Key Questions Answered:
A: The waves propagate by following a distinct circular arrangement of neurons in the somatosensory cortex. Axons in this region are organized in a continuous, round pattern that directs the electrical signals along a rotating path, producing spiral waves that sweep across cortical maps.
A: The waves provide temporal coordination across networks. Originating in sensory cortex, they stream into motor areas, mirror between hemispheres, and align with spiking in subcortical hubs like the thalamus and striatum, enabling distinct brain systems to share synchronized information.
A: The waves vary with arousal and task performance and consistently traverse multiple regions in a timed sequence. These properties suggest they can set the order and timing of sensory processing and subsequent motor responses, effectively acting as a spatiotemporal scaffold for perception and action.
Editorial Notes:
- This article was edited by a Neuroscience News editor.
- The journal paper was reviewed in full by the editorial team.
- Additional context was added by staff to clarify methods and implications.
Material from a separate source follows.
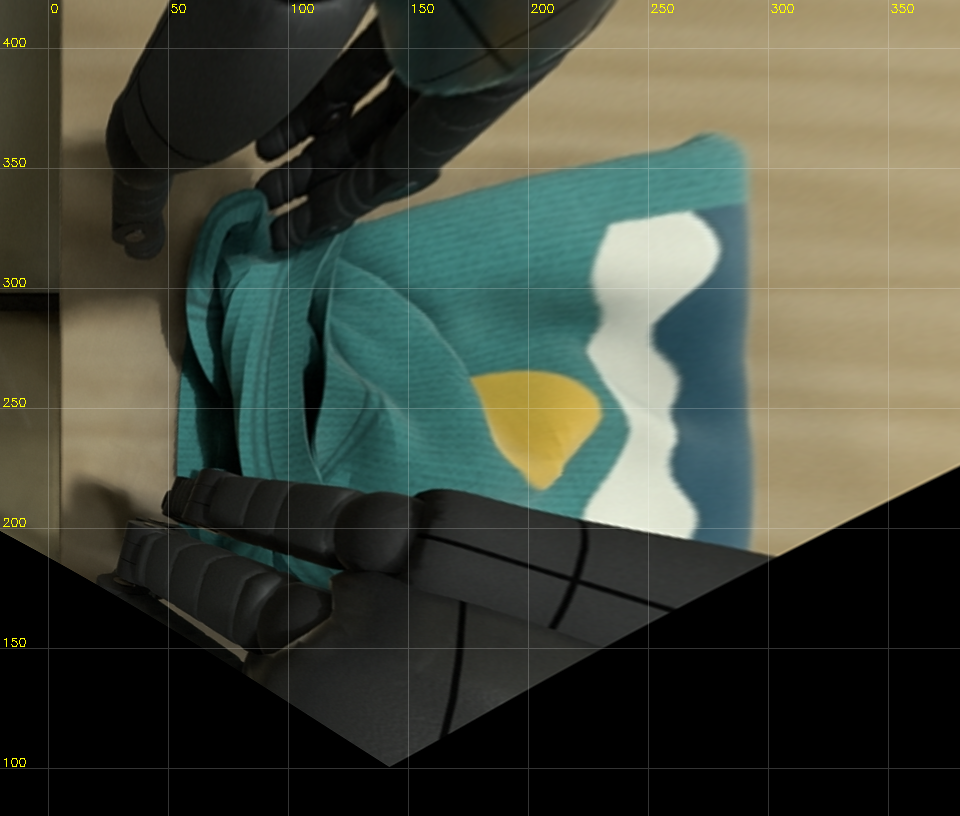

About this neuroscience research news
Author: Leila Gray
Source: University of Washington
Contact: Leila Gray – University of Washington
Image: Image credited to Neuroscience News
Original Research: Open access. “Brainwide topographic coordination of rotating waves” by Ye Z, Ladd AE, MacKenzie N, Kolich L, Li AJ, Birman D, Bull MS, Daigle TL, Tasic B, Zeng H, Steinmetz NA. Science. DOI: 10.1126/science.adx1369
Abstract
Brainwide topographic coordination of rotating waves
INTRODUCTION
Electrical activity in the brain commonly propagates as waves across neural networks, and these patterns have been linked to perception, memory, and movement. However, how wave spatial organization relates to underlying anatomical circuits and how such waves are coordinated across the whole brain have been uncertain. Clarifying these relationships is essential to understanding the role of traveling waves in behavior and cognition.
RATIONALE
The study combined fast, large-scale imaging of cortical activity in mice with high-density electrode recordings in subcortical regions. This approach tracked traveling waves across the cortex while recording spiking in structures such as the thalamus, striatum, and midbrain. The researchers also reconstructed axonal projections in three dimensions, tested causal roles of local circuits, and measured how wave occurrence varied with brain state and behavior.
RESULTS
The team found that rotating waves—propagating along circular trajectories—are common across cortex and are centered primarily on the somatosensory region, sweeping sequentially across body maps. Local neuronal wiring matches this circular geometry, and computational modeling supports that this architecture produces rotating waves. Across the cortex, rotating patterns were mirrored between hemispheres and between sensory and motor areas, reflecting long-range connectivity. Disrupting local somatosensory circuits reduced rotating activity in motor cortex. Subcortical neurons tracked cortical rotating waves in their spiking. Rotating waves were modulated by arousal, evoked by sensory stimuli, and selectively engaged during correct task performance.
CONCLUSION
These results show that the brain’s physical wiring can shape activity into coordinated rotating waves that span cortical and subcortical regions. Rather than being confined to isolated areas, these rotating dynamics form a distributed organizational principle in which axonal geometry determines the direction and timing of activity propagation. The recruitment of rotating waves across behavioral contexts suggests they may coordinate information flow between sensory and motor systems during perception and action.